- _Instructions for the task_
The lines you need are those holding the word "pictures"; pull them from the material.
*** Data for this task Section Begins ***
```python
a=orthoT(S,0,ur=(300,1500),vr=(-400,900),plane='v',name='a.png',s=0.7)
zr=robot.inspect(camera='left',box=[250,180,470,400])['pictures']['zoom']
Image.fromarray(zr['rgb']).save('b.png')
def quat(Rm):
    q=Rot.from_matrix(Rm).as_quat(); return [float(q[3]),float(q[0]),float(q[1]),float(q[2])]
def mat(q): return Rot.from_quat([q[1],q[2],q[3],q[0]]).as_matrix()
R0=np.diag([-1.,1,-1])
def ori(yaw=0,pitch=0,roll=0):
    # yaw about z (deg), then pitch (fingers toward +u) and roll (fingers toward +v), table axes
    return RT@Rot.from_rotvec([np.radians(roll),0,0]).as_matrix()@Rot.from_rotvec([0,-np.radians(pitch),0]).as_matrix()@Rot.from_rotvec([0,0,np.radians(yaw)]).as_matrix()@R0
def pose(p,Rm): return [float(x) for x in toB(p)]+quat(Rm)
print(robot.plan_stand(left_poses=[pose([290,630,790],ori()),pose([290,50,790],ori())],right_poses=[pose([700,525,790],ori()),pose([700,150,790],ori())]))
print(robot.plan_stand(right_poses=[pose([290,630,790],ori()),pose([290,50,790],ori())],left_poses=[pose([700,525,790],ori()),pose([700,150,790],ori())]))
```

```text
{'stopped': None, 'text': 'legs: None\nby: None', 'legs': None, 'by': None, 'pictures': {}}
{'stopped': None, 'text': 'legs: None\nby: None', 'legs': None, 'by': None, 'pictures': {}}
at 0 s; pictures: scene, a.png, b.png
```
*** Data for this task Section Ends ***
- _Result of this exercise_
zr=robot.inspect(camera='left',box=[250,180,470,400])['pictures']['zoom']
{'stopped': None, 'text': 'legs: None\nby: None', 'legs': None, 'by': None, 'pictures': {}}
{'stopped': None, 'text': 'legs: None\nby: None', 'legs': None, 'by': None, 'pictures': {}}
at 0 s; pictures: scene, a.png, b.png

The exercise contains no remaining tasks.